To find out the oxidation state of the central metal atom in the complex ions, first note that complex ions have ligands that donate electron pairs. We need to assume typical ligand charges and solve for the metal's oxidation state. For example, oxygen usually has a -2 charge, ammonia is a neutral ligand, and cyanide has a -1 charge.

(a) In \([\mathrm{MnO}_{4}]\), the oxidation state of \(\mathrm{Mn}+4(-2) = -1\). Therefore, \(\mathrm{Mn} = +7\).(b) In \([\mathrm{Co}(\mathrm{NH}_{3})_{6}]^{3+}\), \(\mathrm{Co}+0 = 3\), so \(\mathrm{Co} = +3\).(c) In \([\mathrm{Fe}(\mathrm{CN})_{6}]^{3-}\), \(\mathrm{Fe}+6(-1)=-3\). Thus, \(\mathrm{Fe} = +3\).(d) In \([\mathrm{Cr}(\mathrm{H}_{2}\mathrm{O})_{6}]^{3+}\), \(\mathrm{Cr}+0 = 3\), so \(\mathrm{Cr} = +3\).

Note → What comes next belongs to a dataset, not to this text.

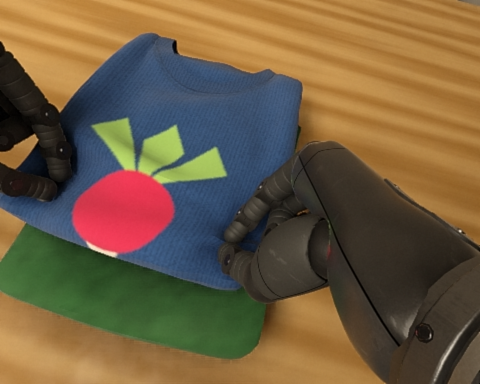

Calculate the number of "d" electrons remaining for each metal's oxidation state.(a) For \(\mathrm{Mn}^{+7}\), the electron configuration starts from \(\mathrm{Mn}\) which is \([\mathrm{Ar}]3d^5 4s^2\). Removing 7 electrons results in no electrons in the 3d subshell, \([\text{0 in } 3d]\).(b) \(\mathrm{Co}^{+3}\): Starts from \([\mathrm{Ar}]3d^7 4s^2\), so \(\mathrm{Co}^{3+}\) is \([\mathrm{Ar}]3d^6\) - 6 d-electrons.(c) \(\mathrm{Fe}^{+3}\): Starts from \([\mathrm{Ar}]3d^6 4s^2\), so \(\mathrm{Fe}^{3+}\) is \([\mathrm{Ar}]3d^5\) - 5 d-electrons.(d) \(\mathrm{Cr}^{+3}\): Starts from \([\mathrm{Ar}]3d^5 4s^1\), so \(\mathrm{Cr}^{3+}\) is \([\mathrm{Ar}]3d^3\) - 3 d-electrons.

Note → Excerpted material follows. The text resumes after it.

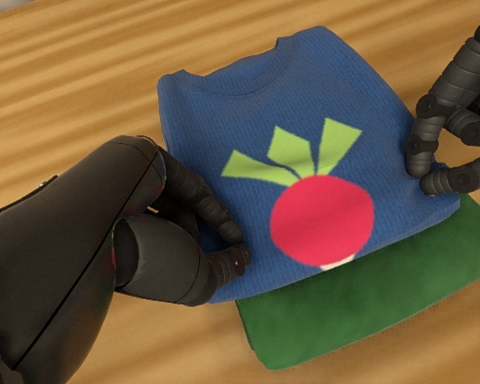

From these results, we see that only \(\mathrm{Mn}^{+7}\) in \([\mathrm{MnO}_{4}]^{-}\) has zero d-electrons. All others have d-electrons remaining - \(\mathrm{Co}^{3+}\) has 6, \(\mathrm{Fe}^{3+}\) has 5, and \(\mathrm{Cr}^{3+}\) has 3 d-electrons.